Le baryton Bastiaan Everdink est un Klingsor viril et convaincant. Le ténor britannique Christopher Ventris évolue dans le rôle de Parsifal, passant d'un jeune timide et maladroit à un leader éclairé et souverain. Le moment où il baptise Kundry de sa voix claire de ténor, la libérant ainsi de sa culpabilité, est émouvant.
Sans fin
L'histoire n'est pas facile à raconter, mais il s'agit essentiellement des chevaliers du Graal qui gardent le calice de la dernière Cène et la lance utilisée pour percer le flanc du Christ. Klingsor leur a volé la lance et veut aussi leur prendre le calice. Pour ce faire, il demande l'aide de Kundry, qui les incite à rompre leur vœu de chasteté. Cependant, l'innocent Parsifal ne se laisse pas séduire, reprend la lance à Klingsor, guérit Amfortas et est couronné roi des chevaliers du Graal.

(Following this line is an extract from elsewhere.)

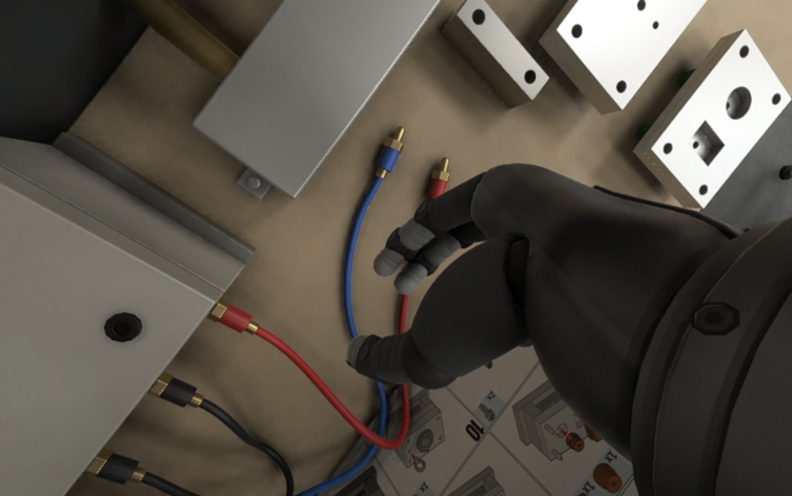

Wagner n'a jamais manqué de substance, mais Parsifal est vraiment sans fin. Pendant cinq heures, nous avons droit à des réflexions sur la chasteté, la culpabilité, la pénitence et la rédemption. C'est souvent si inimitable que ton endurance et tes muscles assis sont mis à rude épreuve. Wagner, quant à lui, nous offre de la belle musique, souvent très sincère, mais elle n'a pas l'intensité brûlante de L'Anneau des Nibelungen ou Tristan et Isolde.

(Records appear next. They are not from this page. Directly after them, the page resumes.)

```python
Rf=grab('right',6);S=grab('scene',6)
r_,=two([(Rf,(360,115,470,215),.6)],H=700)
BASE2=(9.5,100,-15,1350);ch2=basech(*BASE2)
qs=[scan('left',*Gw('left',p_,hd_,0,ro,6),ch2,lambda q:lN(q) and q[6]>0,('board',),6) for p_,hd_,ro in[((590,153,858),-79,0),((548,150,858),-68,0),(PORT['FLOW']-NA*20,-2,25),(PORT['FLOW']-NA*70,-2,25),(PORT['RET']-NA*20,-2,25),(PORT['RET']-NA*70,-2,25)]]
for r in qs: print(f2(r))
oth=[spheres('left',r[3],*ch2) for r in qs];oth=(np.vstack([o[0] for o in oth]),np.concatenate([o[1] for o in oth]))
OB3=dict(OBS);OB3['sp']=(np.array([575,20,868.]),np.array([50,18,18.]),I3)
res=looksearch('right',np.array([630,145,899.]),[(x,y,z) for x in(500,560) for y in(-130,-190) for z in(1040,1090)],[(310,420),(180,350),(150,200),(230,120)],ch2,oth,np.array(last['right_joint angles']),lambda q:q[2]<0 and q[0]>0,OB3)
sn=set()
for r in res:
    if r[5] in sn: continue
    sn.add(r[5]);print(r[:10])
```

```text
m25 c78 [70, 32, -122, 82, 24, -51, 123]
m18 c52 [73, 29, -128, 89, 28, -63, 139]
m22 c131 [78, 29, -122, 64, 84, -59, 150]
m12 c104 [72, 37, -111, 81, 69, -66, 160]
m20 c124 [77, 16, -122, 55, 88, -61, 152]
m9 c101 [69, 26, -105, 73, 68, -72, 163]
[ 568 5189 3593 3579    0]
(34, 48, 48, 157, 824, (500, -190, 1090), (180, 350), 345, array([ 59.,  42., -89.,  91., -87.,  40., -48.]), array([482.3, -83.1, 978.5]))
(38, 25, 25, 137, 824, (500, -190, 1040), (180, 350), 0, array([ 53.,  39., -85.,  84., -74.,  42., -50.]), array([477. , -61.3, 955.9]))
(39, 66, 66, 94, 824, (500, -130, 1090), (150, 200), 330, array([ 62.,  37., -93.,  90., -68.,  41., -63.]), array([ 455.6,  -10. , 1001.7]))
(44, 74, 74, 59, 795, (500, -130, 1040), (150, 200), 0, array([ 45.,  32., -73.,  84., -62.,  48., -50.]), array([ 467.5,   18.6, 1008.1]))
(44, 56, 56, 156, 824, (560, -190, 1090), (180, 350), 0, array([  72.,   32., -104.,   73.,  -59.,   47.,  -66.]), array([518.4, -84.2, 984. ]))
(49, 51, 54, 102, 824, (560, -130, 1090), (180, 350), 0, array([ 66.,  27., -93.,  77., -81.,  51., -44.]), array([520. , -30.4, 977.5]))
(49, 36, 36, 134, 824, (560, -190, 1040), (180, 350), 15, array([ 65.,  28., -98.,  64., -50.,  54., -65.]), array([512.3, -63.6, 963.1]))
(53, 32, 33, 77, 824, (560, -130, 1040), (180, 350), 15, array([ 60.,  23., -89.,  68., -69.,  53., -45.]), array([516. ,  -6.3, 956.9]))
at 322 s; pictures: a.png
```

L'Orchestre philharmonique des Pays-Bas joue de manière rayonnante, avec un beau son chaud et de brillants solos de clarinette (basse), de hautbois (alto), de flûte, de cors, de harpe et de trompettes. Le chœur de l'Opéra national est également en grande forme. Il séduit particulièrement dans les passages qui sonnent comme de la pure musique d'église. Laides sont les cloches synthétiques, qui ne sont pas non plus en accord avec l'orchestre. Les jouer splendidement s'avère tout de même être un défi pour les musiciens.
Le miroir reflète l'action
La meilleure chose dans cette production, ce sont les décors d'Anish Kapoor. Pendant l'introduction orchestrale du premier acte, une lance rouge sang brille sur la toile de fond. Ensuite, nous voyons un monde rocheux baigné d'une lumière rouge profond, qui correspond bien à l'atmosphère médiévale dans laquelle se déroule l'histoire. Lorsqu'Amfortas est "crucifié", le sang coule non seulement de lui-même et de son pagne, mais aussi de l'échafaudage en bois sur lequel le chœur est posté.

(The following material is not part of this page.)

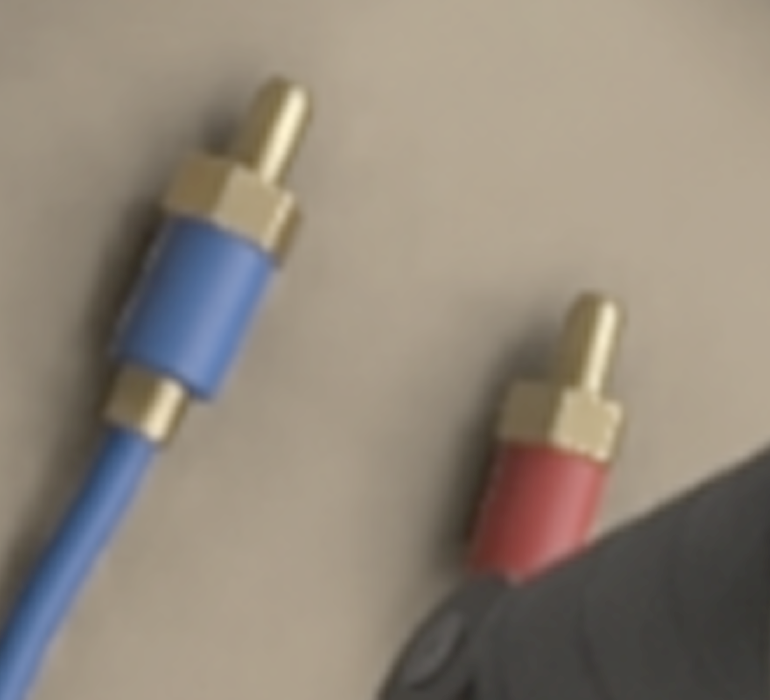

L'immense miroir rond du deuxième acte donne des reflets extraordinaires de l'action sur scène. En passant, il génère de merveilleux effets acoustiques lorsque les chanteurs s'approchent trop près. On peut aussi l'interpréter comme une invitation à réfléchir à nos propres motivations : à quel point sommes-nous purs/innocents/libres de tout péché ?
Malgré toute leur simplicité, les décors offrent un beau contraste avec le récit décousu. Dommage seulement qu'ils soient enveloppés d'une obscurité crépusculaire pendant la quasi-totalité des cinq heures.